Per rovesciare la situazione i tre fedelissimi Axelrod, Plouffe e Gibbs si sono riuniti a più riprese durante la settimana che ha visto Washington paralizzata dalla tempesta di neve, affidando a Pfeiffer il compito di ridisegnare l’immagine del Presidente e quindi di allontanarlo quanto più dai media. Per riassumere la svolta Pfeiffer dice: «Faremo solo ciò che ci servirà, nulla di più». Da qui l’inversione di tendenza: meno conferenze stampa e più comizi, interviste solo con i maggiori conduttori in orari di grande ascolto – come avvenuto sulla Cbs prima del Super Bowl – e disposizione al portavoce Gibbs di «ribattere colpo su colpo ad ogni attacco repubblicano» come avveniva in campagna elettorale.

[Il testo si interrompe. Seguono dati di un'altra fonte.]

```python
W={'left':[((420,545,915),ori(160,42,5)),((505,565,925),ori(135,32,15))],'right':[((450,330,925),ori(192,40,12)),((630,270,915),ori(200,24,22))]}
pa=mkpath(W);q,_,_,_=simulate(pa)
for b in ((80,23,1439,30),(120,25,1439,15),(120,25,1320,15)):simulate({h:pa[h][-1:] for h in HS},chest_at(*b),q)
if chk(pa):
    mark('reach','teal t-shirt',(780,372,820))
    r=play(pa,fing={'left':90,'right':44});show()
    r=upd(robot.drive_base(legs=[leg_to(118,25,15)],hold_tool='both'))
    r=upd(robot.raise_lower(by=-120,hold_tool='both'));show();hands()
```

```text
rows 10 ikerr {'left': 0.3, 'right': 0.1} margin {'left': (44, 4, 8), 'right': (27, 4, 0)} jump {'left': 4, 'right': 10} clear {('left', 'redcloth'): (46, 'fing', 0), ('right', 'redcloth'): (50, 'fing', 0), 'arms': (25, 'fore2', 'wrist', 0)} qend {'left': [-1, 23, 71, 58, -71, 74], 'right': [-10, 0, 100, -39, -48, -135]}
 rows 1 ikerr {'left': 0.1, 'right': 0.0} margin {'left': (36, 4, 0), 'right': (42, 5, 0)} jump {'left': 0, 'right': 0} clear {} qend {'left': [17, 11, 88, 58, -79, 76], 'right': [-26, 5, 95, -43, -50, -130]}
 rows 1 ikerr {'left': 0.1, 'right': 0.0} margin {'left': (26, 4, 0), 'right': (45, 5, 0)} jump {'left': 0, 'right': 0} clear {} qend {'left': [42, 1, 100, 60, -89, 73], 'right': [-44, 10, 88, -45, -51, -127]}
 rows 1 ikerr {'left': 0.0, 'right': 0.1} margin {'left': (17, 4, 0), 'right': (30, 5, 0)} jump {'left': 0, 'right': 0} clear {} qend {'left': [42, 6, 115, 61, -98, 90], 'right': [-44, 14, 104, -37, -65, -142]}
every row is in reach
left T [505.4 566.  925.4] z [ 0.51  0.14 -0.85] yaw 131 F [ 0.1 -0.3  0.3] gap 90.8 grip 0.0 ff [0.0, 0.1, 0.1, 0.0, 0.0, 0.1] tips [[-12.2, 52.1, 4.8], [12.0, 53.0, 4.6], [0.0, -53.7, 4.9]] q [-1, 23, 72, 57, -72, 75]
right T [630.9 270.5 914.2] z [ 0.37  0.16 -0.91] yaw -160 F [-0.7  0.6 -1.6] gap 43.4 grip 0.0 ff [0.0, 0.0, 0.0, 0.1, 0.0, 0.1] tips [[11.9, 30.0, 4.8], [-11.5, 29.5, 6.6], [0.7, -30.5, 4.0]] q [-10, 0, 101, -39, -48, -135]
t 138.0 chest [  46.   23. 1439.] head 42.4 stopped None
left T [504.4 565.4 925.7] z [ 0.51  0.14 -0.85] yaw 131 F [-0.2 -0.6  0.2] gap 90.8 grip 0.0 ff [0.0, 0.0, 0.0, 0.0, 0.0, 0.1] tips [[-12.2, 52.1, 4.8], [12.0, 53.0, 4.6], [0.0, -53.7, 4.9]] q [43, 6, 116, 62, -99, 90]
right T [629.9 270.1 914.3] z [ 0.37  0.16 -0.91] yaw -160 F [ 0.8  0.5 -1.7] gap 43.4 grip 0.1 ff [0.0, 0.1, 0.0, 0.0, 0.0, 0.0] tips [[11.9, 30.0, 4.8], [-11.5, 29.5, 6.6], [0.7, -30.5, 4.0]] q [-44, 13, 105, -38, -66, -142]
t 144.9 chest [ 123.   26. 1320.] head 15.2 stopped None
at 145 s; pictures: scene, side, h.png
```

Gibbs si è adattato in fretta: prima è sbarcato su «Twitter» con la sigla «PressSec» per poter comunicare in tempo reale messaggi brevi a migliaia di giornalisti e poi ha replicato a tinte forti agli attacchi ricevuti da John Brennan, consulente anti-terrorismo del Presidente, per i presunti errori compiuti nell’interrogatorio del kamikaze nigeriano arrestato a Detroit a Natale. Sempre a questa strategia «aggressiva e mirata», come spiega Pfeiffer, è da ricondurre quanto avvenuto domenica allorché la Casa Bianca ha chiesto e ottenuto dalla Cbs un’intervista al vicepresidente Joe Biden per ribattere agli attacchi giunti da Dick Cheney poco prima dagli schermi della Abc. Solo pochi mesi fa Gibbs irrideva gli affondi di Cheney sulla «scarsa competenza di Obama sulla sicurezza nazionale» ritenendo che «i dibattiti con lui sono finiti nel 2008» ma adesso il nuovo vademecum impedisce di «sottovalutare ogni avversario».

Resta da vedere se il metodo di comunicazione che nel 2008 portò Obama alla Casa Bianca gli consentirà nel 2010 di governare in maniera da conservare la maggioranza democratica in entrambi i rami del Congresso. A credere che possa funzionare è Plouffe, convinto che «ogni elezione in fin dei conti è una scelta» e dunque concentrare ogni messaggio contro i repubblicani «servirà a far capire che non c’è un’alternativa ai democratici» mentre ad avere qualche dubbio è proprio Pfeiffer che ammette: «Non c’è alcuna strategia di comunicazione in grado di far apparire il 10 per cento di disoccupati come qualcosa di positivo per l’America».